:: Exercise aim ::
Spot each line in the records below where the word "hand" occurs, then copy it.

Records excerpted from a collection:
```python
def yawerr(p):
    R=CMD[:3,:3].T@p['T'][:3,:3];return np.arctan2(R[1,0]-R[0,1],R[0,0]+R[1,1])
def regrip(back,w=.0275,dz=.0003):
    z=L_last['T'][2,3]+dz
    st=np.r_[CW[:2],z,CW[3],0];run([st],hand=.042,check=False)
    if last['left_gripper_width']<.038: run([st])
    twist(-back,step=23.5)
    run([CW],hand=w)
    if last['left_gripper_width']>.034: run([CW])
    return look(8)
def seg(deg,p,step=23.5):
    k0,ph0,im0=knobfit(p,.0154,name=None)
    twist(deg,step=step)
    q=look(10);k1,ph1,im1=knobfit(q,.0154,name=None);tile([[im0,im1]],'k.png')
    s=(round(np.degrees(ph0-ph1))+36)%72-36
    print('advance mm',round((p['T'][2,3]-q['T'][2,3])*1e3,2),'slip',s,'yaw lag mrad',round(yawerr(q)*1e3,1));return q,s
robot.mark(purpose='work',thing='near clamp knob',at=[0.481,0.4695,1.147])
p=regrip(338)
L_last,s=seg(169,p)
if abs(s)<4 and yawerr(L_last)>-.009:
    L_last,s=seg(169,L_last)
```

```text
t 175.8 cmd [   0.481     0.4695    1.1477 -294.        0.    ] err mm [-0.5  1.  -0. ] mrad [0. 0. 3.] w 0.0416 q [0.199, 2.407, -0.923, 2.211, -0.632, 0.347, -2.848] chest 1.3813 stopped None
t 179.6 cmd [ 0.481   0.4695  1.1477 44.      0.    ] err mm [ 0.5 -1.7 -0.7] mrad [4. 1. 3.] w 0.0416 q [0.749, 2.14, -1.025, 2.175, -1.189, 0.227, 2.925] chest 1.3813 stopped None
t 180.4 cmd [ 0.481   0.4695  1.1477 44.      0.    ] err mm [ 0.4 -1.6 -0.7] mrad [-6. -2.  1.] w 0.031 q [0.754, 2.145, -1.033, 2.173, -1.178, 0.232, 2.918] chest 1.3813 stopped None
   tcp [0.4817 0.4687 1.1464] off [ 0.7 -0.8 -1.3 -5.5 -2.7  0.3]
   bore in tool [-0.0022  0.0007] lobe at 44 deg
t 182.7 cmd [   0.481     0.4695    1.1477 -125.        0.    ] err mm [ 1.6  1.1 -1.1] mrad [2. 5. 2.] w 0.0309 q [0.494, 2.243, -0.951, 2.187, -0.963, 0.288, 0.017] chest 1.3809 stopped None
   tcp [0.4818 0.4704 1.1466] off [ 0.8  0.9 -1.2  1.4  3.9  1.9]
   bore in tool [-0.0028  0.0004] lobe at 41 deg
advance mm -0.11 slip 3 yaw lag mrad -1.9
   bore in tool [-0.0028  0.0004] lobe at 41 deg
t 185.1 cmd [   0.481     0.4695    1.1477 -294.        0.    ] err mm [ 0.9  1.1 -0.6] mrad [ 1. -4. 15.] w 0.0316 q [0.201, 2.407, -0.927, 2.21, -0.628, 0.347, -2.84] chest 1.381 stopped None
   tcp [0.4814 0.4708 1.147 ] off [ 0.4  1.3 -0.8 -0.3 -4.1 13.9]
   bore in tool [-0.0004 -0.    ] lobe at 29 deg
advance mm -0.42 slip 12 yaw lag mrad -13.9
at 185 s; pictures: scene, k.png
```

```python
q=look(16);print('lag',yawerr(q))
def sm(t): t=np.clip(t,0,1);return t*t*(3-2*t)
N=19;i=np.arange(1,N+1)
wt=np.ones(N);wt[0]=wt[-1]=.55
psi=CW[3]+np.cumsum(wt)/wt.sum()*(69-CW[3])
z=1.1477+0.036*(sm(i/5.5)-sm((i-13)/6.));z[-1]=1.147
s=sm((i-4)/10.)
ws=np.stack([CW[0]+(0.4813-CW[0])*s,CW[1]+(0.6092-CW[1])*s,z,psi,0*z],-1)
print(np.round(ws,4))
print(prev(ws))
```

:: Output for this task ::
    st=np.r_[CW[:2],z,CW[3],0];run([st],hand=.042,check=False)
    run([CW],hand=w)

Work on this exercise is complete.